È come se un crudele incantesimo avesse voluto consegnare ai nostri simili un destino ancora più duro dispensando a piene mani l’età senile, descritta con incisiva e drammatica crudezza: “incolume il desio, la speme estinta, / secche le fonti del piacer, le pene / maggiori sempre, e non più dato il bene.” Che era stata poi la caustica conclusione di uno dei Pensieri: «La vecchiezza è male sommo: perché priva l’uomo di tutti i piaceri, lasciandogliene gli appetiti; e porta seco tutti i dolori». È questo, inutile negarlo, il cuore nero della poesia: insieme un urlo rauco di desolazione e il canto sconsolato dell’individuo rimasto da solo, chiuso all’angolo, nell’impossibile tentativo di lenire la propria angoscia. Giacomo Leopardi non lascia scampo. È vero: come negare l’auspicio che leggiamo nella Ginestra?
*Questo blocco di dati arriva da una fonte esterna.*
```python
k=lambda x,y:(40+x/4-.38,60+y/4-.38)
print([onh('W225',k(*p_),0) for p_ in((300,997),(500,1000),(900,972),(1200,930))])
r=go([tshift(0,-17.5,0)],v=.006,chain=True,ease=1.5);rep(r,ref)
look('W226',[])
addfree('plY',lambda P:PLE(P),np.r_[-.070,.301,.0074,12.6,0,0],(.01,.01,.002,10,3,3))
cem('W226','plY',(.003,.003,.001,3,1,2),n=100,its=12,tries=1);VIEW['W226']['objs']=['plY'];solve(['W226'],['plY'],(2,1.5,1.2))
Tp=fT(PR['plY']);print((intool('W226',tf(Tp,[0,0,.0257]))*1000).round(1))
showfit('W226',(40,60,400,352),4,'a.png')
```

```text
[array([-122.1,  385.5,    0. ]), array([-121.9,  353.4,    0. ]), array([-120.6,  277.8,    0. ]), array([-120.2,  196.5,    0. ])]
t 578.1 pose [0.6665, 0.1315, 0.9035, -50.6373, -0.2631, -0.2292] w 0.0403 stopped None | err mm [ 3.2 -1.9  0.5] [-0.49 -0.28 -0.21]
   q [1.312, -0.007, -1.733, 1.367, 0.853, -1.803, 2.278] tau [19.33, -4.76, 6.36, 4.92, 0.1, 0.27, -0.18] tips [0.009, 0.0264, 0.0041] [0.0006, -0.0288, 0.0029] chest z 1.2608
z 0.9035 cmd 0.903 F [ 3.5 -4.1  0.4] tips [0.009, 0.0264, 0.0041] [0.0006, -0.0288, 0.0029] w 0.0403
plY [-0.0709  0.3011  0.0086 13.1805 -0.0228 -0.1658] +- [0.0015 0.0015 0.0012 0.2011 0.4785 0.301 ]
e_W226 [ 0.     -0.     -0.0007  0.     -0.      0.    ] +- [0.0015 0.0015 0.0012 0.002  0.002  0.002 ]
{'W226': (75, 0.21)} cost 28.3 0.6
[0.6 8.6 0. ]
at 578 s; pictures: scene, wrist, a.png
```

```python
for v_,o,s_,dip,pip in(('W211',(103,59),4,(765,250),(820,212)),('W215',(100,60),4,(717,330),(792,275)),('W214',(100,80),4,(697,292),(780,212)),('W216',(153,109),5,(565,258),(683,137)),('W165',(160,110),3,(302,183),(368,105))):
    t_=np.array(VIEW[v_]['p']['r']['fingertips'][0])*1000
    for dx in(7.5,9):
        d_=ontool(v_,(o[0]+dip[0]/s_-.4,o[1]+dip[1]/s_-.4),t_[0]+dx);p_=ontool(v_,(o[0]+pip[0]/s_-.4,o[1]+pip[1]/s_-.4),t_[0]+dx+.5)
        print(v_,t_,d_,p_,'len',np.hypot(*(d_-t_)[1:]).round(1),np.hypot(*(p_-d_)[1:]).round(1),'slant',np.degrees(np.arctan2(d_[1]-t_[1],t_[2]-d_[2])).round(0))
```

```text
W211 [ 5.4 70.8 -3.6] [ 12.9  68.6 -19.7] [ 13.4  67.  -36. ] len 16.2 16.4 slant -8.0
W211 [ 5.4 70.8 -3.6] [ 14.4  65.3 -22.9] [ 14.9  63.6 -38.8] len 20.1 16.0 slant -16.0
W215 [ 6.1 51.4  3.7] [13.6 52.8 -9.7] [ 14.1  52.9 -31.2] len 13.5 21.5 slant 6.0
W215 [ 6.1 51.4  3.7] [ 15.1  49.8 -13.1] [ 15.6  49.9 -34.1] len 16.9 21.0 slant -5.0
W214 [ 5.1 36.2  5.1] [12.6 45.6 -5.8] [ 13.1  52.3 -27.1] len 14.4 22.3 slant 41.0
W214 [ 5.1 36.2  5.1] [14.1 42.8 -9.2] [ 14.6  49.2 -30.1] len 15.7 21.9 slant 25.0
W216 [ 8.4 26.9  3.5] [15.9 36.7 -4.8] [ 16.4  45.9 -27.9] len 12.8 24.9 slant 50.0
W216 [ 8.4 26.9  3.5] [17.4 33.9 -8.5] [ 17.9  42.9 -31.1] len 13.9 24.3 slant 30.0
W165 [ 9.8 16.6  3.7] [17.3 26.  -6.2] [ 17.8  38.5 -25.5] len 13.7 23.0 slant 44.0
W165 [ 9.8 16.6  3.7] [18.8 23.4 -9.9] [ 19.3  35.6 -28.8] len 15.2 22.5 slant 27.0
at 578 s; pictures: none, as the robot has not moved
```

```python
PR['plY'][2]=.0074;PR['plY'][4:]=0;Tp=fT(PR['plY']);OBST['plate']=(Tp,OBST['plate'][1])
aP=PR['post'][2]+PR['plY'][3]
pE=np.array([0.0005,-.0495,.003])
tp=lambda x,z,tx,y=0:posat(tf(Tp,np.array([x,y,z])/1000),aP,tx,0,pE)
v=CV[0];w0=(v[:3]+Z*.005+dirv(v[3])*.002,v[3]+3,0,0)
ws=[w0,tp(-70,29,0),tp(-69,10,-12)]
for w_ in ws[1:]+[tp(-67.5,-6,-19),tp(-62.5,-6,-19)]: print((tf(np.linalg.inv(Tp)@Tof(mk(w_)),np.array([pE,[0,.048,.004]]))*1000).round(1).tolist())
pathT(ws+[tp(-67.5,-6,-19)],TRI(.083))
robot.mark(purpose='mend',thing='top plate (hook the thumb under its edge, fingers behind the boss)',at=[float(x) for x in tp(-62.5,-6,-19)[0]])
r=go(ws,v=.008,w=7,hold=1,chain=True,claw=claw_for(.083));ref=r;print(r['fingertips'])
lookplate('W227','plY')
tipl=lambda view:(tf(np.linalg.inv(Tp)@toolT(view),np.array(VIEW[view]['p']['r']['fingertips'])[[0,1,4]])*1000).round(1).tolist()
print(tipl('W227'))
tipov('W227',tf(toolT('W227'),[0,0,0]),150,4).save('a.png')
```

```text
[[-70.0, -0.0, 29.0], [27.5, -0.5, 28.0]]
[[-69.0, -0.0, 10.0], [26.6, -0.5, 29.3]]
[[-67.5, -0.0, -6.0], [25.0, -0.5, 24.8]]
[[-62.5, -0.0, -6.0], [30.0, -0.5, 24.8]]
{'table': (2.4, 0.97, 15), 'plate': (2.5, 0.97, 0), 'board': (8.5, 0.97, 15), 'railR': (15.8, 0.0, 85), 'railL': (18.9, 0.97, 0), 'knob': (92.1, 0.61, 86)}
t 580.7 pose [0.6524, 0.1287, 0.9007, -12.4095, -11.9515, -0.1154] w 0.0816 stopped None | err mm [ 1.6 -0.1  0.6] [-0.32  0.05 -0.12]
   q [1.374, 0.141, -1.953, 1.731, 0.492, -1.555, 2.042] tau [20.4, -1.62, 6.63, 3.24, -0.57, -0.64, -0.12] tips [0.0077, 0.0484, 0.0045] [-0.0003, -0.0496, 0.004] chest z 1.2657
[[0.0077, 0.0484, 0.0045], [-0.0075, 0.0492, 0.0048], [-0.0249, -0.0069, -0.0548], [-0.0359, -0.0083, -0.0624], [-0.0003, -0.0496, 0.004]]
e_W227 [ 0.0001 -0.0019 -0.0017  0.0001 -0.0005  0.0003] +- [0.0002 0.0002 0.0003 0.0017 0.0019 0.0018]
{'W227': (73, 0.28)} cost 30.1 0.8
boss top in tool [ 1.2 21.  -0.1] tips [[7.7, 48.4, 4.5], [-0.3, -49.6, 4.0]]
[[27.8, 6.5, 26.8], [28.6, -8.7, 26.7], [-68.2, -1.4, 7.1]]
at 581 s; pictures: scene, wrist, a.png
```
In quella straordinaria risoluzione poetica formulata sull’orlo del magma gli uomini, confederati fra di loro, potrebbero ritrovare una sorprendente unità propositiva riconoscendosi fratelli gli uni nel volto degli altri. Ma non nel Tramonto della luna che è forse il momento vissuto oggi da molti. Né il confronto finale con la Natura potrà aiutarli a uscire dall’orrido in cui sono sprofondati, giacché mentre quest’ultima vedrà nuovamente risorgere il sole, pronto a spargere le sue “fiamme possenti” su campi e torrenti, la “vita mortale”, non godrà più “d’altra luce giammai, né d’altra aurora.” Con la risonanza definitiva della “sepoltura”, quale permanente eclissi.